Он небрежно махнул рукой.
– То же, что и со всеми другими. В наши дни мир полон авантюристов поневоле. Их можно встретить в любом отеле для беженцев. И у каждого своя история, которая была бы прямо-таки находкой для Александра Дюма или Виктора Гюго. А теперь едва начнешь рассказывать, как все уже зевают… Выпейте еще, Кэт… Спокойно прожить жизнь – вот что сегодня кажется самым невероятным приключением.
Оркестр заиграл блюз. Более убогой музыки невозможно было вообразить, однако несколько пар все же начали танцевать. Жоан Маду поднялась и направилась к выходу. Она шла так, словно ресторан был пуст. Вдруг Равику вспомнилось, что сказал о ней Морозов. Жоан прошла довольно близко от их столика. Ему показалось, что она заметила его, но ее взгляд равнодушно скользнул куда-то мимо него, и она вышла из зала.
– Вы знакомы с этой женщиной? – спросила Кэт, наблюдавшая за ним.
– Нет.
VIII
– Вы видите, Вебер? – спросил Равик. – Здесь… здесь… И здесь…

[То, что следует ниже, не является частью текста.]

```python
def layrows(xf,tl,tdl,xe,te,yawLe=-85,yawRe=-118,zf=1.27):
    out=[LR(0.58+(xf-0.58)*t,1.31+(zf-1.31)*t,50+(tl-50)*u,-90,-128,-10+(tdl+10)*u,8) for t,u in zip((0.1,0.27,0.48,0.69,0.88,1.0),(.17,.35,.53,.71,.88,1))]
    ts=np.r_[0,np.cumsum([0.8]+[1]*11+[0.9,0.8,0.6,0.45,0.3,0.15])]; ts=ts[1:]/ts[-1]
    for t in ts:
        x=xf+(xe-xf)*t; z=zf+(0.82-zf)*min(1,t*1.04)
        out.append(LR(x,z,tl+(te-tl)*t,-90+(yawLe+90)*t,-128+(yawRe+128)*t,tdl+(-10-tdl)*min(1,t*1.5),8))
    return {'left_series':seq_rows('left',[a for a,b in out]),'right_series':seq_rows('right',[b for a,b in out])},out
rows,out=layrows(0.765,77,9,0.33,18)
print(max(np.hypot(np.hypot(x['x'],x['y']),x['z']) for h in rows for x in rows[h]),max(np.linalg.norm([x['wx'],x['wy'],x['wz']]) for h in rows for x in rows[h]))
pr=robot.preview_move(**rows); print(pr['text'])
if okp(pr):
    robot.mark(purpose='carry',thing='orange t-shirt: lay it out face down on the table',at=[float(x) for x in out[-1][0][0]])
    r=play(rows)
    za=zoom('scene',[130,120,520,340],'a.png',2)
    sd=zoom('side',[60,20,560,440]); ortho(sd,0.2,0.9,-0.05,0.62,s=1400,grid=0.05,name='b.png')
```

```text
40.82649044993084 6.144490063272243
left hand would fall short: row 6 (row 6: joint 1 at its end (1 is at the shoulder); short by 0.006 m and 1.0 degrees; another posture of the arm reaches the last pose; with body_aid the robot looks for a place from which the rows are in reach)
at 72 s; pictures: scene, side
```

Вебер склонился над операционным столом.
– Да…
– Маленькие узелки, вот… И вот… Это не просто опухоль и не разрастания…
– Нет…
Равик выпрямился.
– Рак, – сказал он. – Несомненно рак! Давно у меня не было таких сложных случаев. Исследование зеркалом ничего не дает, в области таза прощупывается только небольшое размягчение на одной стороне, небольшой инфильтрат, – может быть, киста или миома, – ничего серьезного, но идти снизу нельзя. Пришлось вскрыть брюшную полость, и мы вдруг обнаруживаем рак.